Ministers from the OPEC group of oil-producing countries started meeting in Vienna Thursday to try to overcome their divisions on how to react to the fall in oil prices in the wake of the novel coronavirus epidemic.
The group already had to contend with abundant supplies weighing on prices but the spread of COVID-19 across the world has sent them plunging.
The European benchmark, Brent crude, sank to under $50 on Sunday, a level not breached since July 2017.

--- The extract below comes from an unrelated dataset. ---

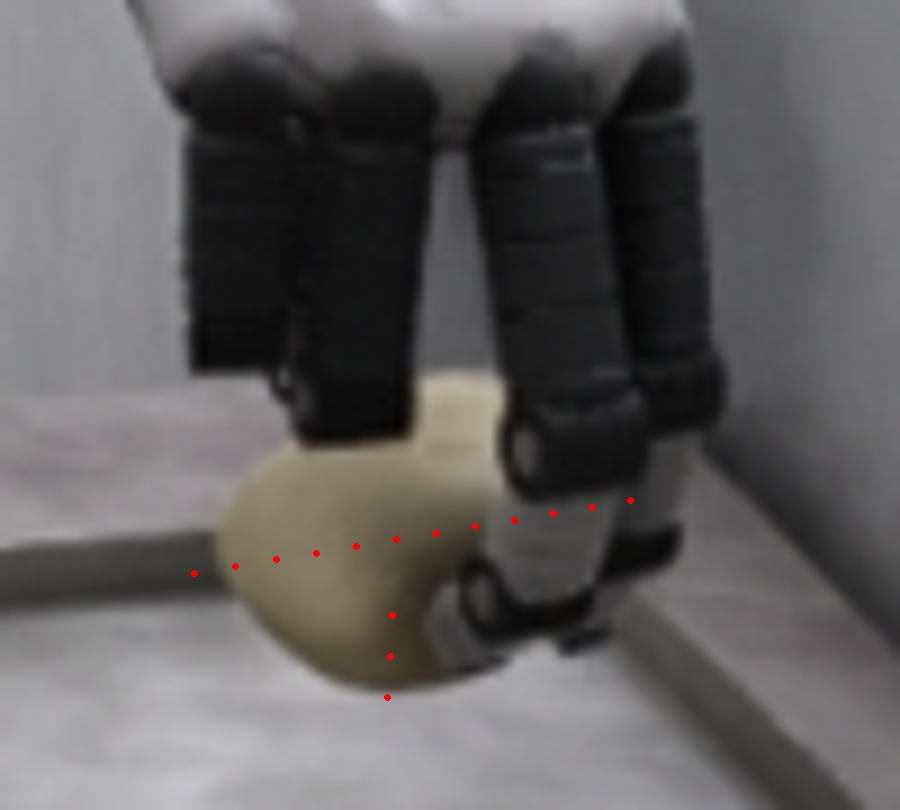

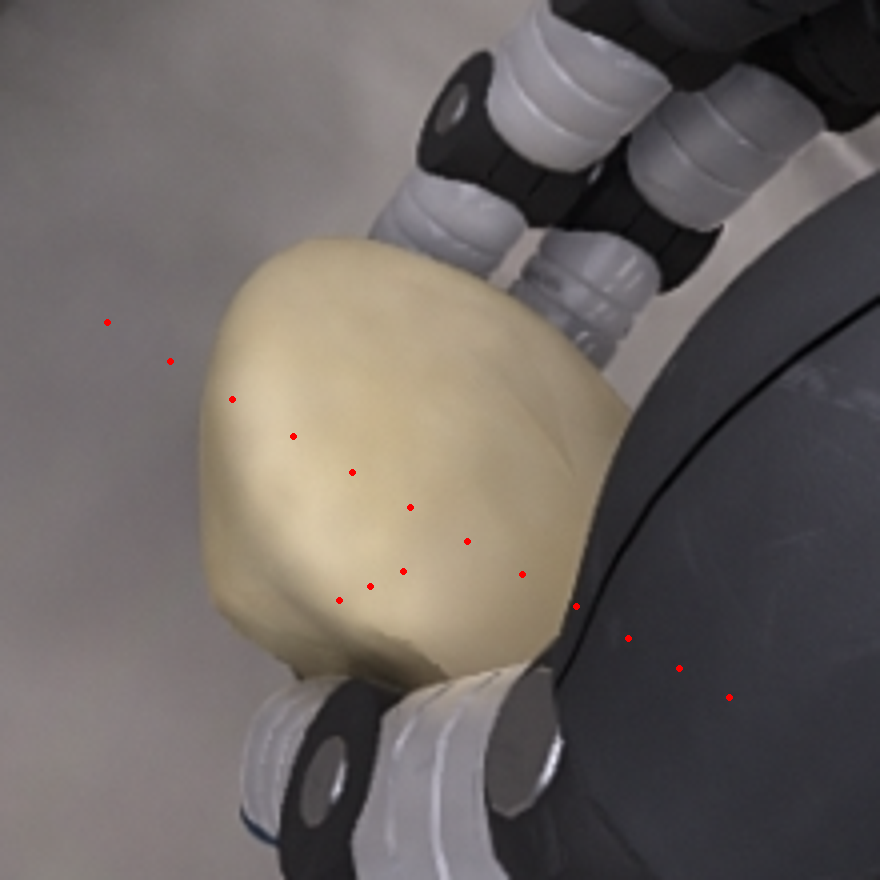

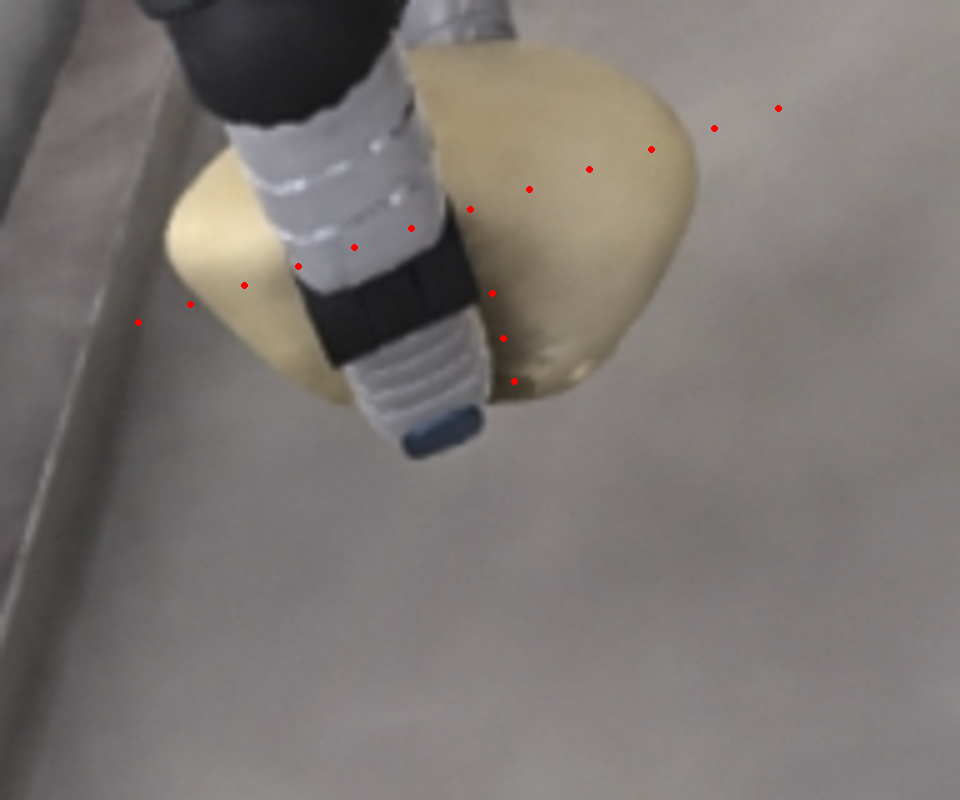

The effects of the virus on global demand — particularly in worst-hit China — has blown a hole through the group’s attempt to support prices at its last meeting in December by agreeing on production cuts of 500,000 barrels per day.

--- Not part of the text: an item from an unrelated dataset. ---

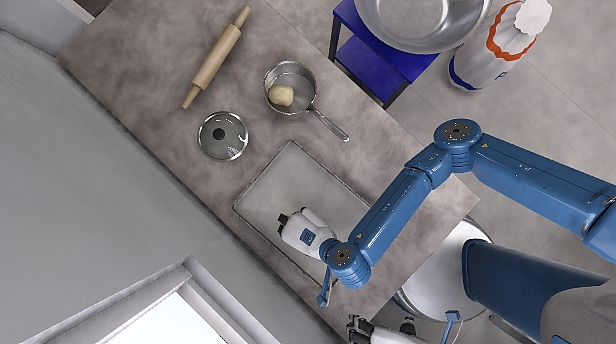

The only option for OPEC — and its allies in the OPEC+ grouping who will be joining meetings on Friday — would appear to be another round of production cuts, but not everybody agrees.
The success of the summit, which has been called three months ahead of the next scheduled meeting, will above all hang on the alliance between Saudi Arabia and Russia, the most important players in the OPEC and OPEC+ groupings respectively.
Saudi Arabia, the world’s third-biggest producer, is a supporter of further cuts, with Riyadh even thought to be amenable to a cut in the order of a million barrels per day.
“An agreement to reduce the OPEC+ group output level by at least one million barrels per day is imperative; otherwise oil prices will re-visit the recent lows and possibly break below them,” said analyst Tamas Varga of PVM Oil Associates.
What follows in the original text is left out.